You pull 5 x 6* featured crystals and you get 4 of these out of 5. The fifth an equally old and useless champ, Green Goblin,Really really weird level of being unlucky, lol. I won't say they're "rigged", BUT it sure looks suspiciously "programmed" to give us certain champs. Right before Nightcrawler's buff, I got him in a Nexus crystal. And last year when Zemo was hyped up, I got him from a Paragon Daily crystal* crystal. Never pulled ANY champ from that crystal. Ijs 😂
It will never cease to amaze me, the amount of energy that people willingly sacrifice to refuse accepting not getting what they want. Almost instant to go from "That sucks!" to "Kabam cheated!". Most conspiracy theories are born out of the human brain’s unwillingness to accept that sometimes bad things just happen beyond anybody’s control. We want to believe that they have a cause or a purpose and that we don’t just live in a world capable of uncaring, undeserved suffering. We look for stories and patterns in it and draw conclusions that frequently aren’t there, because it’s more comforting to believe that there is a person or entity orchestrating things behind the scenes than it is to accept that life is chaotic and sometimes you just get unlucky.

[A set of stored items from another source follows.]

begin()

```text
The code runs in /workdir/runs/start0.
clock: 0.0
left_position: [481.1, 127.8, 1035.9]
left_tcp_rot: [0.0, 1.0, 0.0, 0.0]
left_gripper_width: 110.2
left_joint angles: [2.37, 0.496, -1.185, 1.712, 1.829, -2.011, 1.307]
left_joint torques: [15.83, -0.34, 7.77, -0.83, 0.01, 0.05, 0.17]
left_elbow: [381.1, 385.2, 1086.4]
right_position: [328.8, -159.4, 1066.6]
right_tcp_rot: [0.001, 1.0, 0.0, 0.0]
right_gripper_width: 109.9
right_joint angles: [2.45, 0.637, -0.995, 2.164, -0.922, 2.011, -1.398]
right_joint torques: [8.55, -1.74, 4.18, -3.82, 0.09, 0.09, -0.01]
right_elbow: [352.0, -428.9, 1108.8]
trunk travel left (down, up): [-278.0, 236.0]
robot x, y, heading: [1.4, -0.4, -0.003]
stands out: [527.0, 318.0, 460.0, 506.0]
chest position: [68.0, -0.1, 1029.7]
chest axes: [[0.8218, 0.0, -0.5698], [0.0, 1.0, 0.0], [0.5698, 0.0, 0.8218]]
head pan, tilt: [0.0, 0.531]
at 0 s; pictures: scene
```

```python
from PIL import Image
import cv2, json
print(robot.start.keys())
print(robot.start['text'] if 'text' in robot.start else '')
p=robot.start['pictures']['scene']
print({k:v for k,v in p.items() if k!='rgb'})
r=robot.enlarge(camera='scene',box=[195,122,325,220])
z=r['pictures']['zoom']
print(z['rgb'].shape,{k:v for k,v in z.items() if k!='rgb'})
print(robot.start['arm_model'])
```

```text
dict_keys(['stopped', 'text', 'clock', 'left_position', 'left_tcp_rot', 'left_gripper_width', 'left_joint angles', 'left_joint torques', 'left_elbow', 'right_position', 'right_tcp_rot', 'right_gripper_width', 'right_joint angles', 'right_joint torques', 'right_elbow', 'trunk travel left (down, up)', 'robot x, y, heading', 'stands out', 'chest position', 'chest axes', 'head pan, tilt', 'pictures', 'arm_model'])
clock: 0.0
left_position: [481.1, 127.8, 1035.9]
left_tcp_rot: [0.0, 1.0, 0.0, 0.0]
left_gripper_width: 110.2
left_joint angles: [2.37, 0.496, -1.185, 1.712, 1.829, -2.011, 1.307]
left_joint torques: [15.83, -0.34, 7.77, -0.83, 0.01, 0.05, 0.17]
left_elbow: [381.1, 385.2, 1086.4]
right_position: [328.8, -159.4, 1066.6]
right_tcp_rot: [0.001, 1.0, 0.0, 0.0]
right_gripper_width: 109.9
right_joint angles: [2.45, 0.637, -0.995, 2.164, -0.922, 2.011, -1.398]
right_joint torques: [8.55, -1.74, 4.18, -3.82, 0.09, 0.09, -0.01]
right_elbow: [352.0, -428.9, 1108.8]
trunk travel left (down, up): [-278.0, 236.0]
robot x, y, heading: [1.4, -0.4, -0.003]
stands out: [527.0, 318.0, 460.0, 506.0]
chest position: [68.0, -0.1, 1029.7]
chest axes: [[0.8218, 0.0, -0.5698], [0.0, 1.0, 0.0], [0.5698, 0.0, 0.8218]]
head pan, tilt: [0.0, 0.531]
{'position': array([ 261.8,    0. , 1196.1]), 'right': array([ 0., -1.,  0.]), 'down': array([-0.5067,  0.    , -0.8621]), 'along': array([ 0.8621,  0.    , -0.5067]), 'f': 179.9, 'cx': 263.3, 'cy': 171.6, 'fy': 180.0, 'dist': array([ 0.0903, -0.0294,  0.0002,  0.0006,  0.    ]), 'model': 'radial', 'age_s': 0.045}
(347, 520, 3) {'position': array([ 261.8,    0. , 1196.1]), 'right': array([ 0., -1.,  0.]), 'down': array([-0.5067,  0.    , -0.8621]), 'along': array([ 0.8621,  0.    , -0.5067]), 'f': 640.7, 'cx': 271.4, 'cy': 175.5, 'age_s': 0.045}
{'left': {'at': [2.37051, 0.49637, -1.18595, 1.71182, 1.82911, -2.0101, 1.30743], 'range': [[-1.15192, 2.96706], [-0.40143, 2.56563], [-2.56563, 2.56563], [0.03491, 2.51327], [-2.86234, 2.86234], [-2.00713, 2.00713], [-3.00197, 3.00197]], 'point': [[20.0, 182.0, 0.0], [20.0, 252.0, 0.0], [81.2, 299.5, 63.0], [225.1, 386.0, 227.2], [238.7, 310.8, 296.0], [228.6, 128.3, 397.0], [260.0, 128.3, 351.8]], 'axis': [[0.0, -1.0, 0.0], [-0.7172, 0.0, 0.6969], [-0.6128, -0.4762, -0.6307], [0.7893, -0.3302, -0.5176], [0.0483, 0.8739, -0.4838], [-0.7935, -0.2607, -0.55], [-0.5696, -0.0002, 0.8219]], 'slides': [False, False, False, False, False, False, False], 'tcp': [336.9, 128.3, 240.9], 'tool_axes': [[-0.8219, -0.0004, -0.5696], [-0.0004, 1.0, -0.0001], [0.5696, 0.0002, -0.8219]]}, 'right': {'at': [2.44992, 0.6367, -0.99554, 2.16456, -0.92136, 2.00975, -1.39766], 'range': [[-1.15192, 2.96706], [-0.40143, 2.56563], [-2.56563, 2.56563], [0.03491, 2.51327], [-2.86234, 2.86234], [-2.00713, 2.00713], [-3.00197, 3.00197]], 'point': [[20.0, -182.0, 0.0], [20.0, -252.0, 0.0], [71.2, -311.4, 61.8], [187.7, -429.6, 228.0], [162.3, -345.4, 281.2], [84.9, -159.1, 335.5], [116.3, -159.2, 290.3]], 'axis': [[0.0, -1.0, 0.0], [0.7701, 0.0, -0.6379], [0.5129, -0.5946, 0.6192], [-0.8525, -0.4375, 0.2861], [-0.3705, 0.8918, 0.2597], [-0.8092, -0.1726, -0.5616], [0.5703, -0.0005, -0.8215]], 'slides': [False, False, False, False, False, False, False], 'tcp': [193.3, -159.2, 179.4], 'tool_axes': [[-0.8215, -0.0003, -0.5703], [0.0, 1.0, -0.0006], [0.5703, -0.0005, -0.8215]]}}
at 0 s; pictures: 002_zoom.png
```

I saved for 3 months. Had 28 featured crystals ready to go.Had all the resources ready to R4 and ascend Bullseye.You'd think I'd pull him at least once out of 28 crystals...But no. Pulled everybody else.Except Bullseye. Actually make that 29 coz I opened another one a day later. I have no words for it, other than I'm never saving for features ever again. Ps. Bullseye was the only champ I wanted. Naturally 🤦♀️
I saved for 3 months. Had 28 featured crystals ready to go.Had all the resources ready to R4 and ascend Bullseye.You'd think I'd pull him at least once out of 28 crystals...But no. Pulled everybody else.Except Bullseye. Actually make that 29 coz I opened another one a day later. I have no words for it, other than I'm never saving for features ever again. Ps. Bullseye was the only champ I wanted. Naturally 🤦♀️ So you can't open anymore current featured crystals? This is just a weird thing to say.